Autos: Tesla to build factory in China
Tesla is set to become the first foreign car company to have its own factory in China, said Tim Higgins in The Wall Street Journal. The electric-car maker has struck a deal with the Shanghai government to build a “wholly owned factory in the city’s free-trade zone.” The arrangement will require Tesla to pay the 25 percent tariff that China imposes on foreign vehicles, even though the cars are made there. In exchange, the company will not be forced to divulge its trade secrets—something other f oreign automakers are required to do when they set up joint ventures with Chinese car companies in the country. The move also gives Tesla “traction in China’s fast-growing electric-vehicle market.”

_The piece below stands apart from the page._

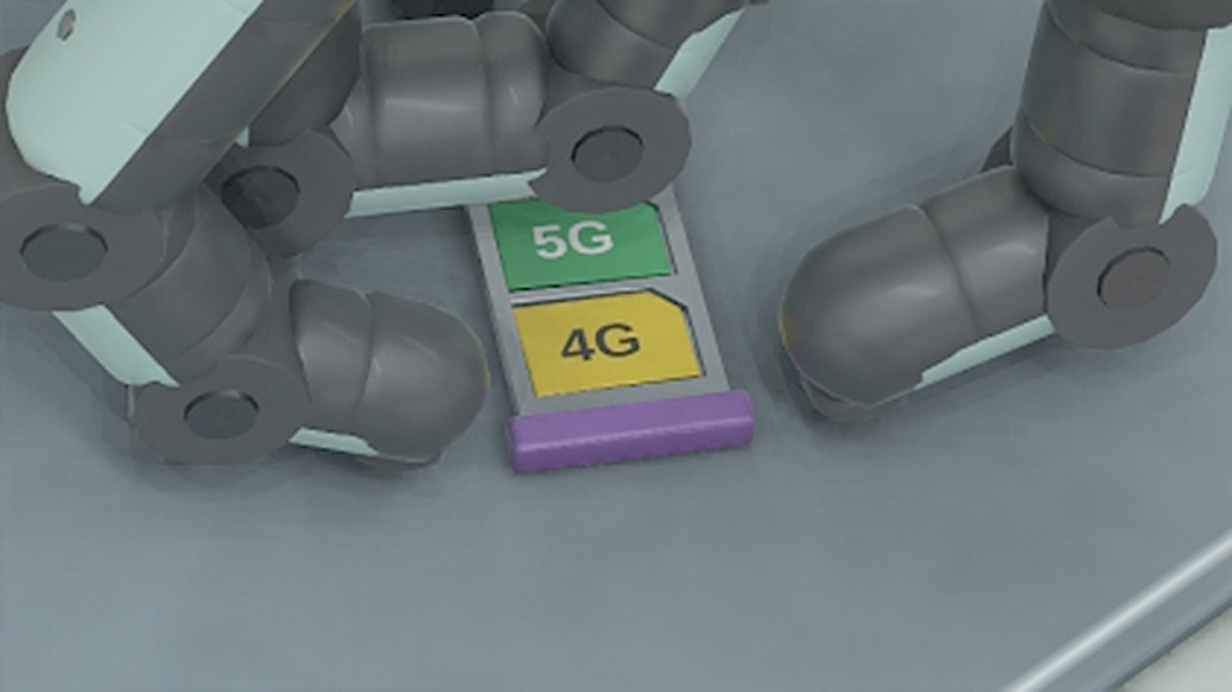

Back in the U.S., manufacturing glitches have plagued Tesla’s Fremont, Calif., factory, said Russ Mitchell in the Los Angeles Times. Production of the Model 3—the company’s first mass-market, all-electric compact sedan—is moving at a glacial pace. After the car was unveiled in July, Tesla projected it would be producing 20,000 Model 3s a month by the end of the year. Instead, the company has produced just 260—“about three cars a day.” That’s well behind the “normal auto-industry production pace of about one car per minute.” The company has blamed manufacturing “bottlenecks,” without specifying what the problems are.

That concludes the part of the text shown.